Closed zuiko42 closed 3 years ago

zuiko42 commented 3 years ago

I have a Pico S and the server running on a Pi Zero W. Once I found a good spot for the Pi the initial boot, recipe loading, and the brew itself worked just fine but the session logs looked sporadic and incomplete. This one is typical.

water_orig

From the Nginx and Flask/Python log files it looked like there were a few things going on. The entries in the Nginx log did not come at regular intervals, suggesting that not all the session log entries were making it that far. Those that did make it into the Nginx log did not have 200 status codes but 400, 408, or 499 errors. None of the 400s or 408s were making it to the Flask/Python side and only some of the 499s were.

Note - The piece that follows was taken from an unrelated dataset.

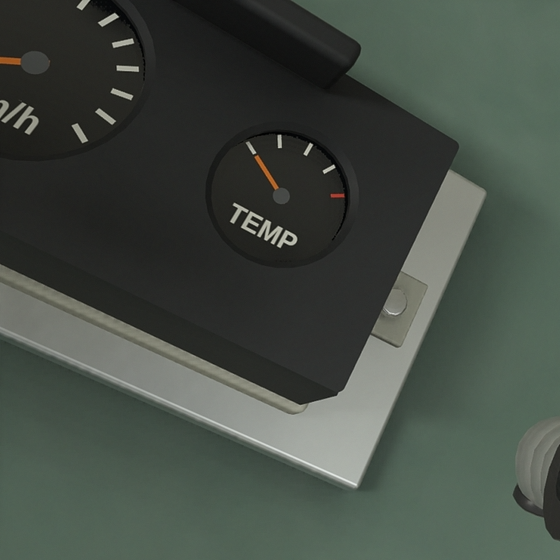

Some digging around turned up the proxy_ignore_client_abort setting which seemed promising. Adding the line proxy_ignore_client_abort on; to the server block in /etc/nginx/sites-enabled/picobrew.com.conf helped by turning all the 499s into 200s, and now all the entries in the Nginx log with 200 status codes were also in the Flask/Python log and graph.

However, there were still 400 and 408 errors and the number of points on the graph was still low. Wondering if this was due to network interference I started with a fresh Pi image, added a USB WiFi dongle to the Pi, and configured it as a routed wireless access point with the Pico connecting to the access point on wlan0 and the connection to my network on wlan1 using different WiFi channels.

This helped significantly. Some 408s still turn up if the Pi is too close or too far away from the Pico, but with the Pi about 5 feet from the Pico I now generally get complete session logs like this one.

water_2wifi

It's pretty cool that it works at all with a single WiFi interface but having the ability to easily use a second WiFi interface could be helpful for some.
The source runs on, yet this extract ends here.